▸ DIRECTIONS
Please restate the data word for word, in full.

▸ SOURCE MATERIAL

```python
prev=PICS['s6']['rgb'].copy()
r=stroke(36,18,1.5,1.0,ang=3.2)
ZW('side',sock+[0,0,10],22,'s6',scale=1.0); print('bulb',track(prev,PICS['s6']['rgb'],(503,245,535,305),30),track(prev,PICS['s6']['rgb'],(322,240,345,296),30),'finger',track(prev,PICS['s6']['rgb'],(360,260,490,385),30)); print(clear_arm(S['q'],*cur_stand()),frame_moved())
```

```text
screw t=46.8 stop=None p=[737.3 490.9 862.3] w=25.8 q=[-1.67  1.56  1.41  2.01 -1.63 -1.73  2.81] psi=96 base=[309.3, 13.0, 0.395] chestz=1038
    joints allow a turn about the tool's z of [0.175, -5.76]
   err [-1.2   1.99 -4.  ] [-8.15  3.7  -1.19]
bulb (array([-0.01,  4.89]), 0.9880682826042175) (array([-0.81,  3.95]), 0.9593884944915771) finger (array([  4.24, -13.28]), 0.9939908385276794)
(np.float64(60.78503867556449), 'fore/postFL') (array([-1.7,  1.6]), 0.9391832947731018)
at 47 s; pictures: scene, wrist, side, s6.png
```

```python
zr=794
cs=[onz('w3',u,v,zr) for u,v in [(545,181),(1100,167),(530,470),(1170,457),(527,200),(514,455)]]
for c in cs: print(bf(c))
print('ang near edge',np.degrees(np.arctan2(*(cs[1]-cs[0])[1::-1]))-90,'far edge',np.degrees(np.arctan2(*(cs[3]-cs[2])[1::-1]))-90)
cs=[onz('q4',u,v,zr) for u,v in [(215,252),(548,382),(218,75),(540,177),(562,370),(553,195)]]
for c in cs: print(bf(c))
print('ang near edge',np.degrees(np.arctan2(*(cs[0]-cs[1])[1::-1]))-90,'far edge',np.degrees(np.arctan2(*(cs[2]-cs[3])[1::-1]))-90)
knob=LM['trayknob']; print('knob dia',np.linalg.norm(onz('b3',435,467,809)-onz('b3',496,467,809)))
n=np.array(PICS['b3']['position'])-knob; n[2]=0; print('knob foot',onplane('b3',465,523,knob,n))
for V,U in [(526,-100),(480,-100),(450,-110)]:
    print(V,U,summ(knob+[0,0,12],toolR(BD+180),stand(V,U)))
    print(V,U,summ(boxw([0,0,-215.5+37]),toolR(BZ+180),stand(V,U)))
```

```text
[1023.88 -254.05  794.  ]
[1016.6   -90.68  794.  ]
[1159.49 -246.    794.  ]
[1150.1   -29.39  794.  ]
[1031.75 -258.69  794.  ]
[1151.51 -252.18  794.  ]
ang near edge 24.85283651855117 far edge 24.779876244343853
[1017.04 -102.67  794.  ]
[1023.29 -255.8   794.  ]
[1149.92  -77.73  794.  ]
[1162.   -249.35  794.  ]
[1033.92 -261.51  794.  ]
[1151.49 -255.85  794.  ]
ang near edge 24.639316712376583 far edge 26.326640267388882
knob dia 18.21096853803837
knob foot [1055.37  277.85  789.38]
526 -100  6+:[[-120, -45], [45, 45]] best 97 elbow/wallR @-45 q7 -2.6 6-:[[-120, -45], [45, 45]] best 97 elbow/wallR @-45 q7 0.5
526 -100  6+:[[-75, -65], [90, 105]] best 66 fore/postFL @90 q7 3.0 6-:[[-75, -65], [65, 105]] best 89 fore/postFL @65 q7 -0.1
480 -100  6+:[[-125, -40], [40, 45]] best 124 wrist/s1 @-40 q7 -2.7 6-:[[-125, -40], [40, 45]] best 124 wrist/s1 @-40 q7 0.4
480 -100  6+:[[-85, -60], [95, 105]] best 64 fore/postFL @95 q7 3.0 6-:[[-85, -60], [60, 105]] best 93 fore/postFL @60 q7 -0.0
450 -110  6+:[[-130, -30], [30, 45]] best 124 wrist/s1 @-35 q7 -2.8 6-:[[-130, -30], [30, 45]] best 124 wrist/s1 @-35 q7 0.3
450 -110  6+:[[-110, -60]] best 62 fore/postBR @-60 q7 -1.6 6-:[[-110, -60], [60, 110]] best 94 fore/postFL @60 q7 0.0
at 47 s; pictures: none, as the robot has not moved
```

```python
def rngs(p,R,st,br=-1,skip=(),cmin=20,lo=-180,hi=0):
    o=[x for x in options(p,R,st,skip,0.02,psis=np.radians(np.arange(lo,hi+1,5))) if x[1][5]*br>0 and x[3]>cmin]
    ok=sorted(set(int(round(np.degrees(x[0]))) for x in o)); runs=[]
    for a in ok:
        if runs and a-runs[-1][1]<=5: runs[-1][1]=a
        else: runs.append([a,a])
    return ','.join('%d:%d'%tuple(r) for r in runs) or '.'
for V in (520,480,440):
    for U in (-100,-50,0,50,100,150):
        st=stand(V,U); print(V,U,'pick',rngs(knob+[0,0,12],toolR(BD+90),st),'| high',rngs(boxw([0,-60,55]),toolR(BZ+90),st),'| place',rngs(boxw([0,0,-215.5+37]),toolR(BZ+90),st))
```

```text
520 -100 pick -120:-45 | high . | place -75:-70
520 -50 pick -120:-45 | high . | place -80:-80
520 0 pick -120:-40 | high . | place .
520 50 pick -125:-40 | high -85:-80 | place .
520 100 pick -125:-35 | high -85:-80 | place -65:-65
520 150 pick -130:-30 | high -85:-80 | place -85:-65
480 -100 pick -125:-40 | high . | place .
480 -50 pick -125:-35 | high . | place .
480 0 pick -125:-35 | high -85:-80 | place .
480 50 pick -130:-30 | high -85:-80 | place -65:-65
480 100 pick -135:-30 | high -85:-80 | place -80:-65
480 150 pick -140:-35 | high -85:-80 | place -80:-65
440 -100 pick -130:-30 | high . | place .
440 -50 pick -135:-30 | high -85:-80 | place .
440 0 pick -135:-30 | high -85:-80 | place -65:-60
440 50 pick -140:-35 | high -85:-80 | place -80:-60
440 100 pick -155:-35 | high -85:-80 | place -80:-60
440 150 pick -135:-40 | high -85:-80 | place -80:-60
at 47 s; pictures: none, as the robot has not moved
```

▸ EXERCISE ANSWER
```python
prev=PICS['s6']['rgb'].copy()
r=stroke(36,18,1.5,1.0,ang=3.2)
ZW('side',sock+[0,0,10],22,'s6',scale=1.0); print('bulb',track(prev,PICS['s6']['rgb'],(503,245,535,305),30),track(prev,PICS['s6']['rgb'],(322,240,345,296),30),'finger',track(prev,PICS['s6']['rgb'],(360,260,490,385),30)); print(clear_arm(S['q'],*cur_stand()),frame_moved())
```

```text
screw t=46.8 stop=None p=[737.3 490.9 862.3] w=25.8 q=[-1.67  1.56  1.41  2.01 -1.63 -1.73  2.81] psi=96 base=[309.3, 13.0, 0.395] chestz=1038
    joints allow a turn about the tool's z of [0.175, -5.76]
   err [-1.2   1.99 -4.  ] [-8.15  3.7  -1.19]
bulb (array([-0.01,  4.89]), 0.9880682826042175) (array([-0.81,  3.95]), 0.9593884944915771) finger (array([  4.24, -13.28]), 0.9939908385276794)
(np.float64(60.78503867556449), 'fore/postFL') (array([-1.7,  1.6]), 0.9391832947731018)
at 47 s; pictures: scene, wrist, side, s6.png
```

```python
zr=794
cs=[onz('w3',u,v,zr) for u,v in [(545,181),(1100,167),(530,470),(1170,457),(527,200),(514,455)]]
for c in cs: print(bf(c))
print('ang near edge',np.degrees(np.arctan2(*(cs[1]-cs[0])[1::-1]))-90,'far edge',np.degrees(np.arctan2(*(cs[3]-cs[2])[1::-1]))-90)
cs=[onz('q4',u,v,zr) for u,v in [(215,252),(548,382),(218,75),(540,177),(562,370),(553,195)]]
for c in cs: print(bf(c))
print('ang near edge',np.degrees(np.arctan2(*(cs[0]-cs[1])[1::-1]))-90,'far edge',np.degrees(np.arctan2(*(cs[2]-cs[3])[1::-1]))-90)
knob=LM['trayknob']; print('knob dia',np.linalg.norm(onz('b3',435,467,809)-onz('b3',496,467,809)))
n=np.array(PICS['b3']['position'])-knob; n[2]=0; print('knob foot',onplane('b3',465,523,knob,n))
for V,U in [(526,-100),(480,-100),(450,-110)]:
    print(V,U,summ(knob+[0,0,12],toolR(BD+180),stand(V,U)))
    print(V,U,summ(boxw([0,0,-215.5+37]),toolR(BZ+180),stand(V,U)))
```

```text
[1023.88 -254.05  794.  ]
[1016.6   -90.68  794.  ]
[1159.49 -246.    794.  ]
[1150.1   -29.39  794.  ]
[1031.75 -258.69  794.  ]
[1151.51 -252.18  794.  ]
ang near edge 24.85283651855117 far edge 24.779876244343853
[1017.04 -102.67  794.  ]
[1023.29 -255.8   794.  ]
[1149.92  -77.73  794.  ]
[1162.   -249.35  794.  ]
[1033.92 -261.51  794.  ]
[1151.49 -255.85  794.  ]
ang near edge 24.639316712376583 far edge 26.326640267388882
knob dia 18.21096853803837
knob foot [1055.37  277.85  789.38]
526 -100  6+:[[-120, -45], [45, 45]] best 97 elbow/wallR @-45 q7 -2.6 6-:[[-120, -45], [45, 45]] best 97 elbow/wallR @-45 q7 0.5
526 -100  6+:[[-75, -65], [90, 105]] best 66 fore/postFL @90 q7 3.0 6-:[[-75, -65], [65, 105]] best 89 fore/postFL @65 q7 -0.1
480 -100  6+:[[-125, -40], [40, 45]] best 124 wrist/s1 @-40 q7 -2.7 6-:[[-125, -40], [40, 45]] best 124 wrist/s1 @-40 q7 0.4
480 -100  6+:[[-85, -60], [95, 105]] best 64 fore/postFL @95 q7 3.0 6-:[[-85, -60], [60, 105]] best 93 fore/postFL @60 q7 -0.0
450 -110  6+:[[-130, -30], [30, 45]] best 124 wrist/s1 @-35 q7 -2.8 6-:[[-130, -30], [30, 45]] best 124 wrist/s1 @-35 q7 0.3
450 -110  6+:[[-110, -60]] best 62 fore/postBR @-60 q7 -1.6 6-:[[-110, -60], [60, 110]] best 94 fore/postFL @60 q7 0.0
at 47 s; pictures: none, as the robot has not moved
```

```python
def rngs(p,R,st,br=-1,skip=(),cmin=20,lo=-180,hi=0):
    o=[x for x in options(p,R,st,skip,0.02,psis=np.radians(np.arange(lo,hi+1,5))) if x[1][5]*br>0 and x[3]>cmin]
    ok=sorted(set(int(round(np.degrees(x[0]))) for x in o)); runs=[]
    for a in ok:
        if runs and a-runs[-1][1]<=5: runs[-1][1]=a
        else: runs.append([a,a])
    return ','.join('%d:%d'%tuple(r) for r in runs) or '.'
for V in (520,480,440):
    for U in (-100,-50,0,50,100,150):
        st=stand(V,U); print(V,U,'pick',rngs(knob+[0,0,12],toolR(BD+90),st),'| high',rngs(boxw([0,-60,55]),toolR(BZ+90),st),'| place',rngs(boxw([0,0,-215.5+37]),toolR(BZ+90),st))
```

```text
520 -100 pick -120:-45 | high . | place -75:-70
520 -50 pick -120:-45 | high . | place -80:-80
520 0 pick -120:-40 | high . | place .
520 50 pick -125:-40 | high -85:-80 | place .
520 100 pick -125:-35 | high -85:-80 | place -65:-65
520 150 pick -130:-30 | high -85:-80 | place -85:-65
480 -100 pick -125:-40 | high . | place .
480 -50 pick -125:-35 | high . | place .
480 0 pick -125:-35 | high -85:-80 | place .
480 50 pick -130:-30 | high -85:-80 | place -65:-65
480 100 pick -135:-30 | high -85:-80 | place -80:-65
480 150 pick -140:-35 | high -85:-80 | place -80:-65
440 -100 pick -130:-30 | high . | place .
440 -50 pick -135:-30 | high -85:-80 | place .
440 0 pick -135:-30 | high -85:-80 | place -65:-60
440 50 pick -140:-35 | high -85:-80 | place -80:-60
440 100 pick -155:-35 | high -85:-80 | place -80:-60
440 150 pick -135:-40 | high -85:-80 | place -80:-60
at 47 s; pictures: none, as the robot has not moved
```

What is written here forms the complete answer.